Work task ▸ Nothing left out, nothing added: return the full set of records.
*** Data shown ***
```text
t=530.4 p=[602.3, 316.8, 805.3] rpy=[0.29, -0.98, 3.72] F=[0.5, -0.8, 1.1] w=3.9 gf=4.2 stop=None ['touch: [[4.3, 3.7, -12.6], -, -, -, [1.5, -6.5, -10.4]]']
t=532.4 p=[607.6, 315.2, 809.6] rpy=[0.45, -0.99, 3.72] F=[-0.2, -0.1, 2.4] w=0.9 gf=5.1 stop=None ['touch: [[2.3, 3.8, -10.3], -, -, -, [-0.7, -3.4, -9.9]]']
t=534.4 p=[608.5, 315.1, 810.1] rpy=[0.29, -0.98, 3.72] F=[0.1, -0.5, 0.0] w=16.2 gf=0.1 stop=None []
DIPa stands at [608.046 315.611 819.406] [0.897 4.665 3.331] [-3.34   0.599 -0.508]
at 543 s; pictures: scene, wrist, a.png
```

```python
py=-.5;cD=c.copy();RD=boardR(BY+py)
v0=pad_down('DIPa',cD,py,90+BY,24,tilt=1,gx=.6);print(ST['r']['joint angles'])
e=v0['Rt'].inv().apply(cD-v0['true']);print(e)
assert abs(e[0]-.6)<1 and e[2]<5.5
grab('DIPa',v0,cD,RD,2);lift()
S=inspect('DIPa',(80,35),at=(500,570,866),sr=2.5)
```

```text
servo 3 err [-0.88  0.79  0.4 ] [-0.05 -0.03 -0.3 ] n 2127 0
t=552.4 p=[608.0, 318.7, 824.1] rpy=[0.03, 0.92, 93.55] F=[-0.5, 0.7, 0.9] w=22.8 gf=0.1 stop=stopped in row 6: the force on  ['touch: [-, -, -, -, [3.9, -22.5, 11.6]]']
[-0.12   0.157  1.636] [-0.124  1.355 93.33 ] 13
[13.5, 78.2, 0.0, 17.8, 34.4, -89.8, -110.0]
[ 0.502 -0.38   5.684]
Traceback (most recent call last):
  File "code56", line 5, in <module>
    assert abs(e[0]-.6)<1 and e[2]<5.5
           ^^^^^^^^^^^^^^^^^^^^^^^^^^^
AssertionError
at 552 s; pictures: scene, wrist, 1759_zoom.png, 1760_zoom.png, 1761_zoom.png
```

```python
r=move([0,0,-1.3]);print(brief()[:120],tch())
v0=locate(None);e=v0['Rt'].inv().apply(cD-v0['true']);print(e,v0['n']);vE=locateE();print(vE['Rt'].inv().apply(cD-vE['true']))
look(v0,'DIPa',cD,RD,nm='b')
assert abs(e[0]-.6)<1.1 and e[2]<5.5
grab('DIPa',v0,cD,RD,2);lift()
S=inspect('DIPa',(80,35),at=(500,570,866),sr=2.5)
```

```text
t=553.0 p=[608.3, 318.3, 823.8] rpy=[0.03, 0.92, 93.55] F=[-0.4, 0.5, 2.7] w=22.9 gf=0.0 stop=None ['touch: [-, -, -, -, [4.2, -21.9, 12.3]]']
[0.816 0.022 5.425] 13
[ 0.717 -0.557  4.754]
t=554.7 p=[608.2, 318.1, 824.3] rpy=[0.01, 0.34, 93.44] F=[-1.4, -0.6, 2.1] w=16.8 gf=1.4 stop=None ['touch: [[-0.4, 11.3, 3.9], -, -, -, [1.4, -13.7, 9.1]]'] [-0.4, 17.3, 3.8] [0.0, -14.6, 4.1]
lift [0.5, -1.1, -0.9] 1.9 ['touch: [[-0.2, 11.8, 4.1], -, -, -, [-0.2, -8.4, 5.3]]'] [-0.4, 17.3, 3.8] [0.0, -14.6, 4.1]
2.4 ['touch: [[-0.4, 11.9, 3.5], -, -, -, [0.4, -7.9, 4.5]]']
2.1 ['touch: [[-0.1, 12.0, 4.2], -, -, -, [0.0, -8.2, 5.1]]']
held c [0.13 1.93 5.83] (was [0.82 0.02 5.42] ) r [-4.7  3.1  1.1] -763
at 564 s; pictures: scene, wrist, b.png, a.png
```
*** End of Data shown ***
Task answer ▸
```text
t=530.4 p=[602.3, 316.8, 805.3] rpy=[0.29, -0.98, 3.72] F=[0.5, -0.8, 1.1] w=3.9 gf=4.2 stop=None ['touch: [[4.3, 3.7, -12.6], -, -, -, [1.5, -6.5, -10.4]]']
t=532.4 p=[607.6, 315.2, 809.6] rpy=[0.45, -0.99, 3.72] F=[-0.2, -0.1, 2.4] w=0.9 gf=5.1 stop=None ['touch: [[2.3, 3.8, -10.3], -, -, -, [-0.7, -3.4, -9.9]]']
t=534.4 p=[608.5, 315.1, 810.1] rpy=[0.29, -0.98, 3.72] F=[0.1, -0.5, 0.0] w=16.2 gf=0.1 stop=None []
DIPa stands at [608.046 315.611 819.406] [0.897 4.665 3.331] [-3.34   0.599 -0.508]
at 543 s; pictures: scene, wrist, a.png
```

```python
py=-.5;cD=c.copy();RD=boardR(BY+py)
v0=pad_down('DIPa',cD,py,90+BY,24,tilt=1,gx=.6);print(ST['r']['joint angles'])
e=v0['Rt'].inv().apply(cD-v0['true']);print(e)
assert abs(e[0]-.6)<1 and e[2]<5.5
grab('DIPa',v0,cD,RD,2);lift()
S=inspect('DIPa',(80,35),at=(500,570,866),sr=2.5)
```

```text
servo 3 err [-0.88  0.79  0.4 ] [-0.05 -0.03 -0.3 ] n 2127 0
t=552.4 p=[608.0, 318.7, 824.1] rpy=[0.03, 0.92, 93.55] F=[-0.5, 0.7, 0.9] w=22.8 gf=0.1 stop=stopped in row 6: the force on  ['touch: [-, -, -, -, [3.9, -22.5, 11.6]]']
[-0.12   0.157  1.636] [-0.124  1.355 93.33 ] 13
[13.5, 78.2, 0.0, 17.8, 34.4, -89.8, -110.0]
[ 0.502 -0.38   5.684]
Traceback (most recent call last):
  File "code56", line 5, in <module>
    assert abs(e[0]-.6)<1 and e[2]<5.5
           ^^^^^^^^^^^^^^^^^^^^^^^^^^^
AssertionError
at 552 s; pictures: scene, wrist, 1759_zoom.png, 1760_zoom.png, 1761_zoom.png
```

```python
r=move([0,0,-1.3]);print(brief()[:120],tch())
v0=locate(None);e=v0['Rt'].inv().apply(cD-v0['true']);print(e,v0['n']);vE=locateE();print(vE['Rt'].inv().apply(cD-vE['true']))
look(v0,'DIPa',cD,RD,nm='b')
assert abs(e[0]-.6)<1.1 and e[2]<5.5
grab('DIPa',v0,cD,RD,2);lift()
S=inspect('DIPa',(80,35),at=(500,570,866),sr=2.5)
```

```text
t=553.0 p=[608.3, 318.3, 823.8] rpy=[0.03, 0.92, 93.55] F=[-0.4, 0.5, 2.7] w=22.9 gf=0.0 stop=None ['touch: [-, -, -, -, [4.2, -21.9, 12.3]]']
[0.816 0.022 5.425] 13
[ 0.717 -0.557  4.754]
t=554.7 p=[608.2, 318.1, 824.3] rpy=[0.01, 0.34, 93.44] F=[-1.4, -0.6, 2.1] w=16.8 gf=1.4 stop=None ['touch: [[-0.4, 11.3, 3.9], -, -, -, [1.4, -13.7, 9.1]]'] [-0.4, 17.3, 3.8] [0.0, -14.6, 4.1]
lift [0.5, -1.1, -0.9] 1.9 ['touch: [[-0.2, 11.8, 4.1], -, -, -, [-0.2, -8.4, 5.3]]'] [-0.4, 17.3, 3.8] [0.0, -14.6, 4.1]
2.4 ['touch: [[-0.4, 11.9, 3.5], -, -, -, [0.4, -7.9, 4.5]]']
2.1 ['touch: [[-0.1, 12.0, 4.2], -, -, -, [0.0, -8.2, 5.1]]']
held c [0.13 1.93 5.83] (was [0.82 0.02 5.42] ) r [-4.7  3.1  1.1] -763
at 564 s; pictures: scene, wrist, b.png, a.png
```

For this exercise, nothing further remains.